IBM's CEO argues the AI bubble is in data center construction. The committed build-out requires an additional $1-2 trillion in new annual revenue to justify the investment—a figure he believes is unrealistic, meaning many infrastructure bets will fail.
Comparing AI to 1995-era internet bandwidth, the hosts argue that selling raw 'intelligence' is a low-margin, commodity business. The significant financial upside will be captured not by the infrastructure providers, but by the creators who build novel applications and experiences using that intelligence as a building block.
The stock market's enthusiasm for AI has created valuations based on future potential, not current reality. The average company using AI-powered products isn't yet seeing significant revenue generation or value, signaling a potential market correction.

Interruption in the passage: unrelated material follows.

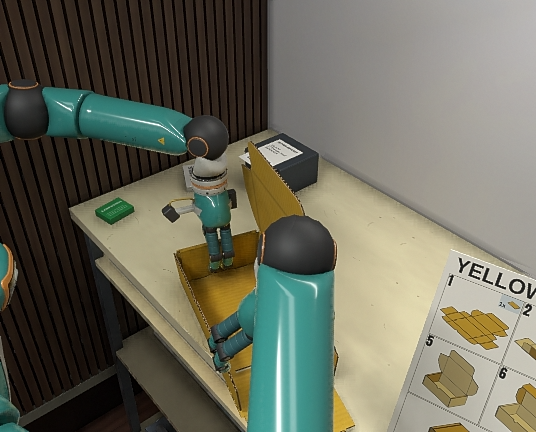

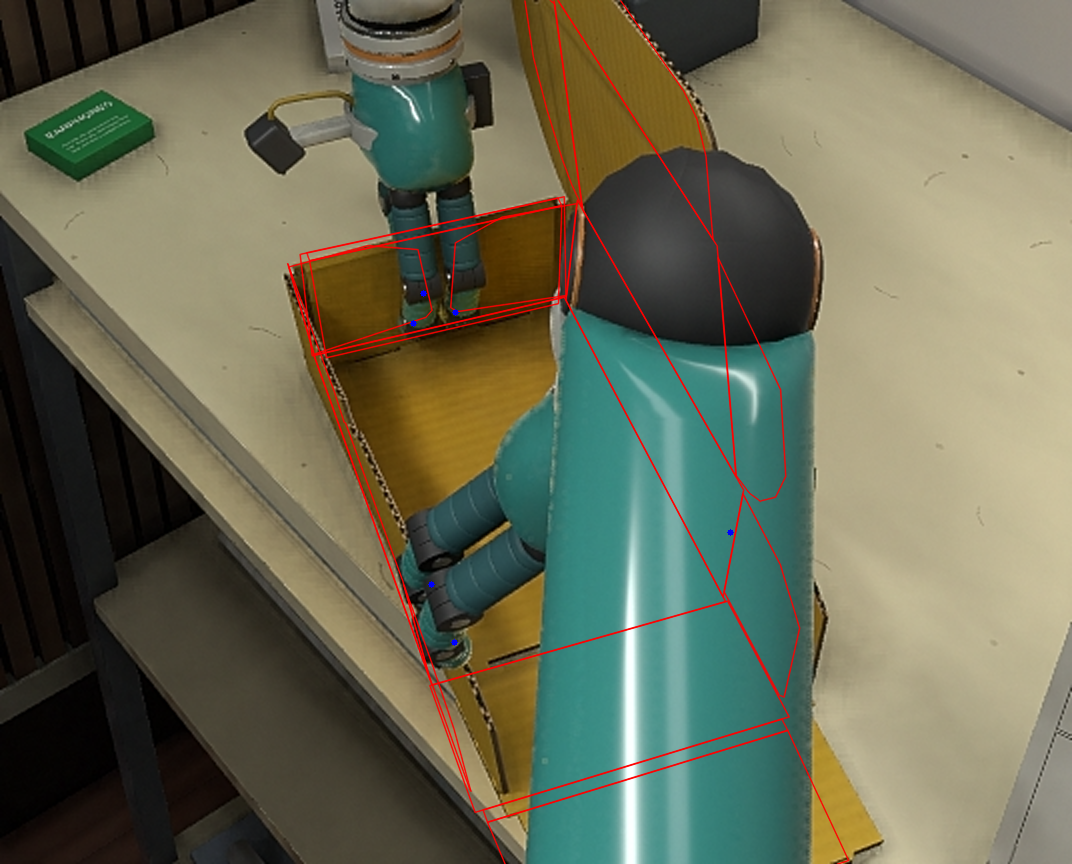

The current AI boom may not be a "quantity" bubble, as the need for data centers is real. However, it's likely a "price" bubble with unrealistic valuations. Similar to the dot-com bust, early investors may unwittingly subsidize the long-term technology shift, facing poor returns despite the infrastructure's ultimate utility and value.
When investing in AI, the focus should be on companies building durable, multi-purpose infrastructure or solving real-world problems with a sustainable data flywheel. This approach is superior to backing firms with impressive tech demonstrations that lack a clear, defensible business model.
While spending on AI infrastructure has exceeded expectations, the development and adoption of enterprise-level AI applications have significantly lagged. Progress is visible, but it's far behind where analysts predicted it would be, creating a disconnect between the foundational layer and end-user value.